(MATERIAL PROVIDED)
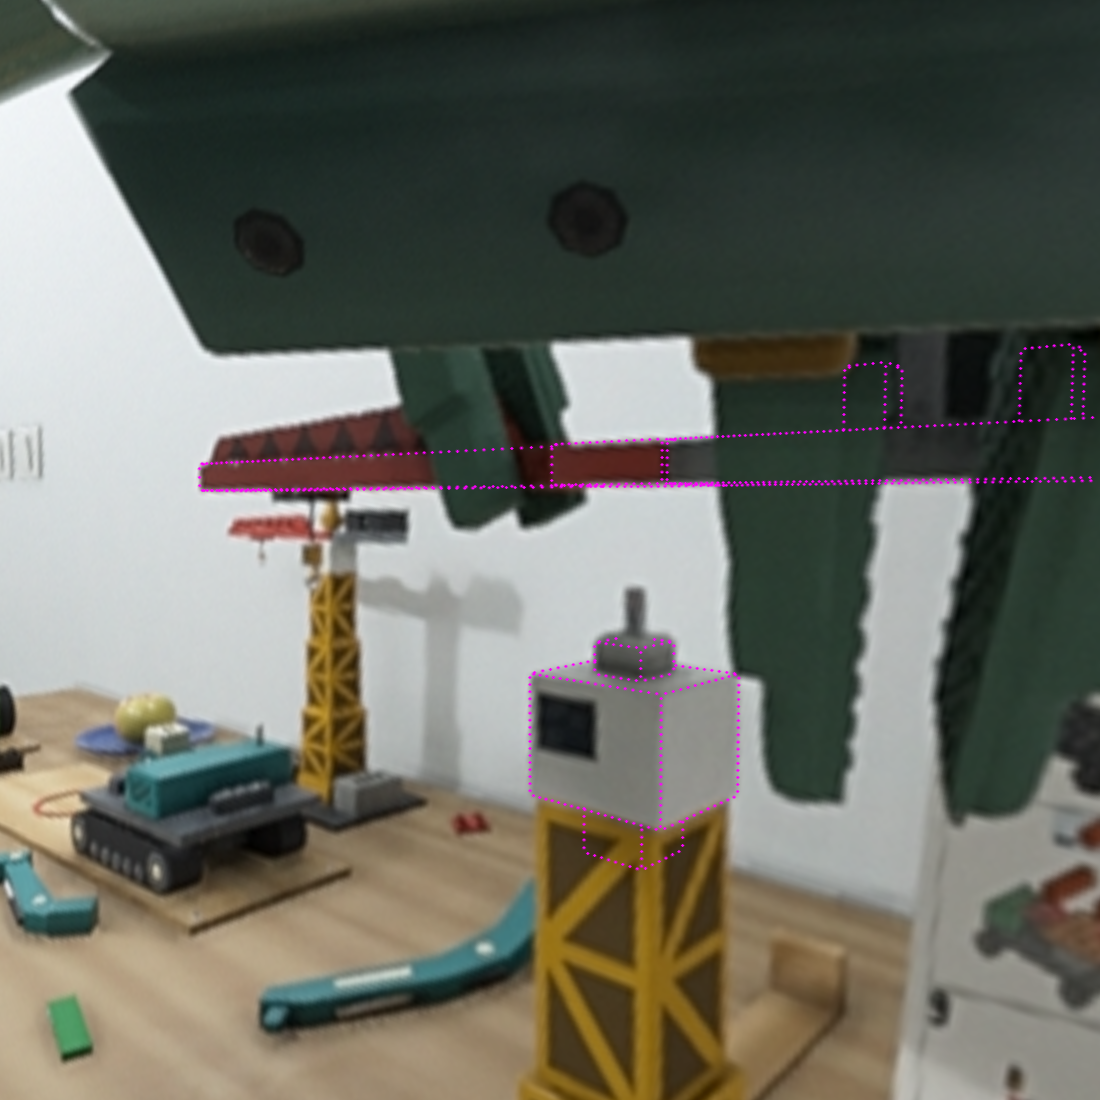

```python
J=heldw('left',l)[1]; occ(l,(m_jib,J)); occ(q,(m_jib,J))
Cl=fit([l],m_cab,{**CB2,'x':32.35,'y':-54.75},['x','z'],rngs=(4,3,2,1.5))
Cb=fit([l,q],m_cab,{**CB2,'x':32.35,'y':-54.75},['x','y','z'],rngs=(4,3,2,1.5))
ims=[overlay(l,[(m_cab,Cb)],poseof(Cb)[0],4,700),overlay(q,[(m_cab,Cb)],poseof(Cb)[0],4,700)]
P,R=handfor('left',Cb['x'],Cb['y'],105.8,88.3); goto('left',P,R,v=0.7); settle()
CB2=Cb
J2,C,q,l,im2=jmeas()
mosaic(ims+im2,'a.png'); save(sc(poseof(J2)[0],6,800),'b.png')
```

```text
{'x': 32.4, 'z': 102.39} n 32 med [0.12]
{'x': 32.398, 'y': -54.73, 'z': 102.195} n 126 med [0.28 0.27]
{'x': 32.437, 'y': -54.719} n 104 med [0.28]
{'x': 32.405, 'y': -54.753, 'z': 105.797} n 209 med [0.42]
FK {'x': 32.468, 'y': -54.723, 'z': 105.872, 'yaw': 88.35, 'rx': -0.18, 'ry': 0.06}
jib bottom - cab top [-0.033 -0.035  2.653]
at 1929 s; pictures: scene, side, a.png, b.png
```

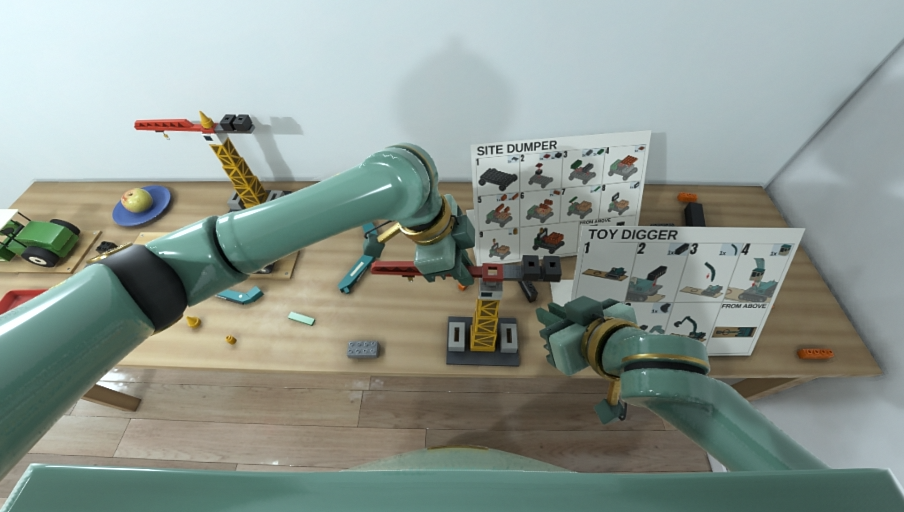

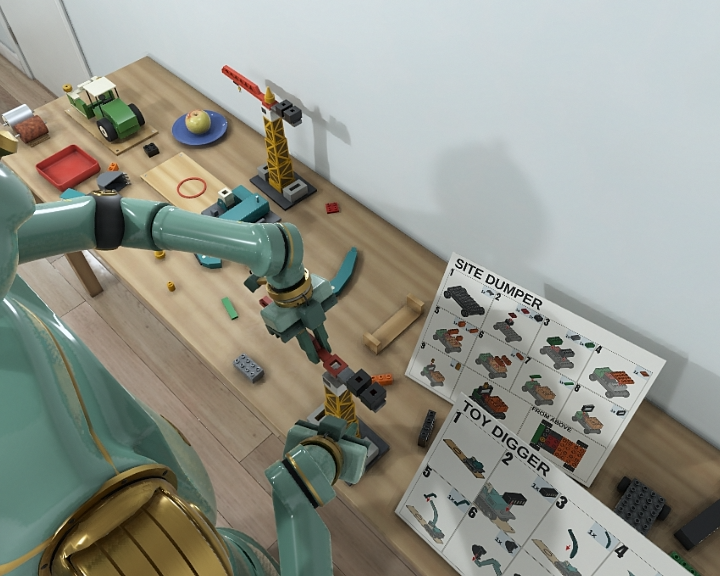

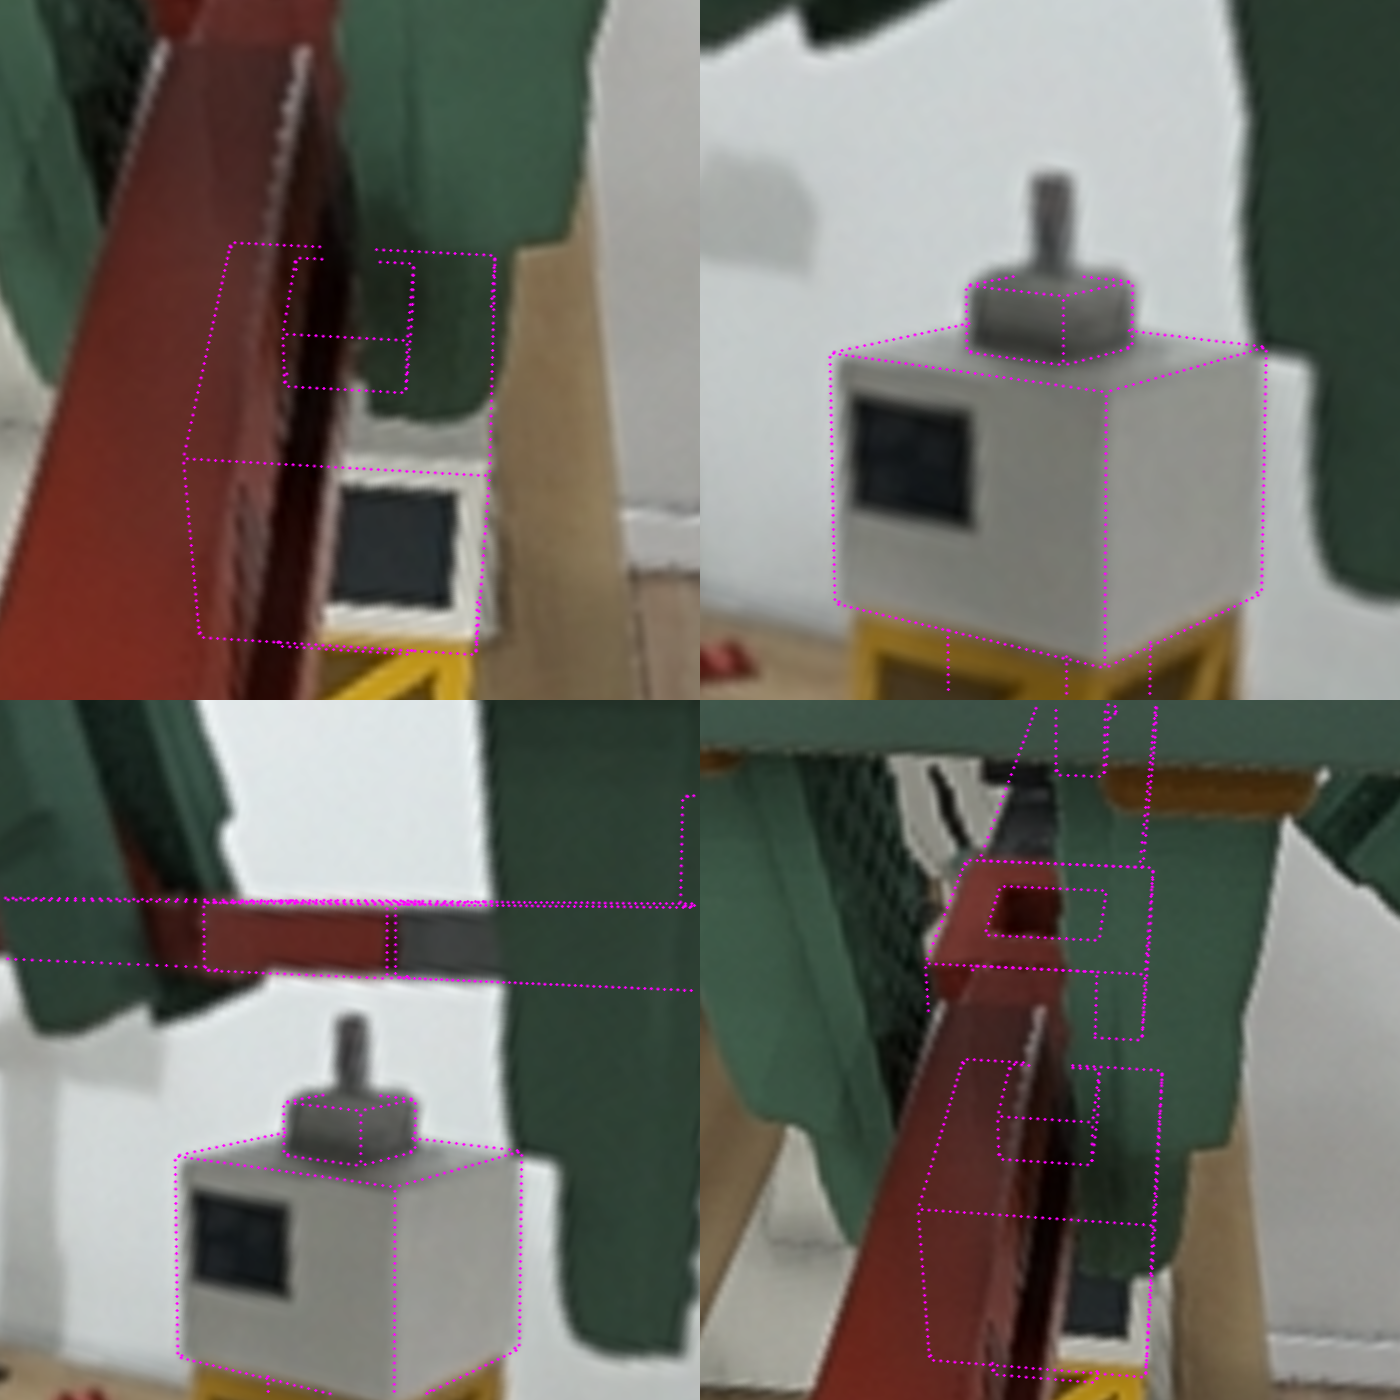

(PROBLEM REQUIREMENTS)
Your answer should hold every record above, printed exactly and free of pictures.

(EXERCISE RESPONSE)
```python
J=heldw('left',l)[1]; occ(l,(m_jib,J)); occ(q,(m_jib,J))
Cl=fit([l],m_cab,{**CB2,'x':32.35,'y':-54.75},['x','z'],rngs=(4,3,2,1.5))
Cb=fit([l,q],m_cab,{**CB2,'x':32.35,'y':-54.75},['x','y','z'],rngs=(4,3,2,1.5))
ims=[overlay(l,[(m_cab,Cb)],poseof(Cb)[0],4,700),overlay(q,[(m_cab,Cb)],poseof(Cb)[0],4,700)]
P,R=handfor('left',Cb['x'],Cb['y'],105.8,88.3); goto('left',P,R,v=0.7); settle()
CB2=Cb
J2,C,q,l,im2=jmeas()
mosaic(ims+im2,'a.png'); save(sc(poseof(J2)[0],6,800),'b.png')
```

```text
{'x': 32.4, 'z': 102.39} n 32 med [0.12]
{'x': 32.398, 'y': -54.73, 'z': 102.195} n 126 med [0.28 0.27]
{'x': 32.437, 'y': -54.719} n 104 med [0.28]
{'x': 32.405, 'y': -54.753, 'z': 105.797} n 209 med [0.42]
FK {'x': 32.468, 'y': -54.723, 'z': 105.872, 'yaw': 88.35, 'rx': -0.18, 'ry': 0.06}
jib bottom - cab top [-0.033 -0.035  2.653]
at 1929 s; pictures: scene, side, a.png, b.png
```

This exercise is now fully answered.